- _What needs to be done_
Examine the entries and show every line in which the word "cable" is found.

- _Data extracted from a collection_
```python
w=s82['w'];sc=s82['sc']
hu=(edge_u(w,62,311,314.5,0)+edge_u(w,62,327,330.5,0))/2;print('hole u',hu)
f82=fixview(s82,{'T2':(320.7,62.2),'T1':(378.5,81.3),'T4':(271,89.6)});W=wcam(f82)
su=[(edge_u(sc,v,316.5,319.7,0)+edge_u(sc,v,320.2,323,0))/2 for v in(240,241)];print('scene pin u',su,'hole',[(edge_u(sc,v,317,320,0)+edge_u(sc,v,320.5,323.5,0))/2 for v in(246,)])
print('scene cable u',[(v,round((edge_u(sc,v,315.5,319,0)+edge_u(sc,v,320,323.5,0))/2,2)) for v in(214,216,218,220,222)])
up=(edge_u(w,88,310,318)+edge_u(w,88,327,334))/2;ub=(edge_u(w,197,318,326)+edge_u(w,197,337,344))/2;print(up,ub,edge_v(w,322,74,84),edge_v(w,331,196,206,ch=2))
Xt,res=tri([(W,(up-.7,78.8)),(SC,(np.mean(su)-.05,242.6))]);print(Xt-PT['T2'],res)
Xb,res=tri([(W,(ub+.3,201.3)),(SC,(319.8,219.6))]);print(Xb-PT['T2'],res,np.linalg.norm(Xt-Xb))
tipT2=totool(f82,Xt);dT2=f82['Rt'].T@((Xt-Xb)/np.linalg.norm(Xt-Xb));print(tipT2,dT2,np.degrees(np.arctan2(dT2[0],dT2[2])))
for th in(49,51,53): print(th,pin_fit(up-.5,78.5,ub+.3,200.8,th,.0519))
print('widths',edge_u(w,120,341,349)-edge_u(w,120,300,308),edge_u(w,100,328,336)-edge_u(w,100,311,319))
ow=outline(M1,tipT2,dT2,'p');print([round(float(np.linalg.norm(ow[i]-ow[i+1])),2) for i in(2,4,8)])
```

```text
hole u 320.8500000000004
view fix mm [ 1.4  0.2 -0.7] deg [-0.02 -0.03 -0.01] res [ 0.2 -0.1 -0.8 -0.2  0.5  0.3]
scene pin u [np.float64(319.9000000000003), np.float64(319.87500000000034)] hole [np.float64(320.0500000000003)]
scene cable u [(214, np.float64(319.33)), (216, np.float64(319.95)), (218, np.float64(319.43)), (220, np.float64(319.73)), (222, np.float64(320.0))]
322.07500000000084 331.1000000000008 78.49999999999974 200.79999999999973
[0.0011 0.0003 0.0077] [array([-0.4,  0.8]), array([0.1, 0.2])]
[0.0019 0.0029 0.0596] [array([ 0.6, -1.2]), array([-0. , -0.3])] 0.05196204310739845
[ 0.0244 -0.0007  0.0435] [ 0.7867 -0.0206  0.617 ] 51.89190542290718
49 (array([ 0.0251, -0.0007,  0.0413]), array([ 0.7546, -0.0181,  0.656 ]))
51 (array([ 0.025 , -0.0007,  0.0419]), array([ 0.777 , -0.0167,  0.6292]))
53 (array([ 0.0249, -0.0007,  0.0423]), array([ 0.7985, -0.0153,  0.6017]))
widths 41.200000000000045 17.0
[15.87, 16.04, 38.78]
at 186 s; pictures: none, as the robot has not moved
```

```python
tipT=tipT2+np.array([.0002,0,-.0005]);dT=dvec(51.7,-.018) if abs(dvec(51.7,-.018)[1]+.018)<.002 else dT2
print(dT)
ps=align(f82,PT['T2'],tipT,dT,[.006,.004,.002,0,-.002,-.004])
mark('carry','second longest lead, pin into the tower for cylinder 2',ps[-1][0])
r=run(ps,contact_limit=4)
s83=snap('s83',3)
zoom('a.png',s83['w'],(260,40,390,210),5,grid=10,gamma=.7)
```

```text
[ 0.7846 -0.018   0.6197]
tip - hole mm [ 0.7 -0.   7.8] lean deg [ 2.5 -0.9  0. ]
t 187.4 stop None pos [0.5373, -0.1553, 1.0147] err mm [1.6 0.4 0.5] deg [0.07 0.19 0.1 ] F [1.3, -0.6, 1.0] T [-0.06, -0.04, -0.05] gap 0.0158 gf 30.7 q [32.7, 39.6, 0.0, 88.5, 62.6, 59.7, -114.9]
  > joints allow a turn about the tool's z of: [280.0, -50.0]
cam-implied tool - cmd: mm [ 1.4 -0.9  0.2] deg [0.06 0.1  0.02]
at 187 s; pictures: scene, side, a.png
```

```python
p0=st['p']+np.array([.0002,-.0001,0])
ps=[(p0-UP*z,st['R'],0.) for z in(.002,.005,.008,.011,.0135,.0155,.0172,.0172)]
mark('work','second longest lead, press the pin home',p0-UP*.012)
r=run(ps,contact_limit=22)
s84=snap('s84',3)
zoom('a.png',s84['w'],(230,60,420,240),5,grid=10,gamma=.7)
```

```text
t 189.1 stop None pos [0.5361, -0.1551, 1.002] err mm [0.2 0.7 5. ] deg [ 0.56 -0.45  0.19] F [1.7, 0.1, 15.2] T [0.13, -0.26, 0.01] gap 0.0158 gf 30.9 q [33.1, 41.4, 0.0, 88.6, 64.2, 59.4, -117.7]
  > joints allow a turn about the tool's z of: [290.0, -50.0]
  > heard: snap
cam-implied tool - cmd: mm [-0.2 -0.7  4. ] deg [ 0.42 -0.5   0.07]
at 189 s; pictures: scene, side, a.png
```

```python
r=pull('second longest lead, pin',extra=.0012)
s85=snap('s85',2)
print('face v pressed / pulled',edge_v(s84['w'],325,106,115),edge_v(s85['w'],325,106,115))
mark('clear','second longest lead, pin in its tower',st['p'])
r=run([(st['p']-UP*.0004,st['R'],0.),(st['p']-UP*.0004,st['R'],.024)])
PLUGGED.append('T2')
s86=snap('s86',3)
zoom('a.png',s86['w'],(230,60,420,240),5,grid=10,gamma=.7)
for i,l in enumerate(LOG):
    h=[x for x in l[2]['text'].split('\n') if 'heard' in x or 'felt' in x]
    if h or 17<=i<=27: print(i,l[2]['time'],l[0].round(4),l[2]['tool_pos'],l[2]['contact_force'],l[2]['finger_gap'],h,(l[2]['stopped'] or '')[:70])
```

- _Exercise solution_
print('scene cable u',[(v,round((edge_u(sc,v,315.5,319,0)+edge_u(sc,v,320,323.5,0))/2,2)) for v in(214,216,218,220,222)])
scene cable u [(214, np.float64(319.33)), (216, np.float64(319.95)), (218, np.float64(319.43)), (220, np.float64(319.73)), (222, np.float64(320.0))]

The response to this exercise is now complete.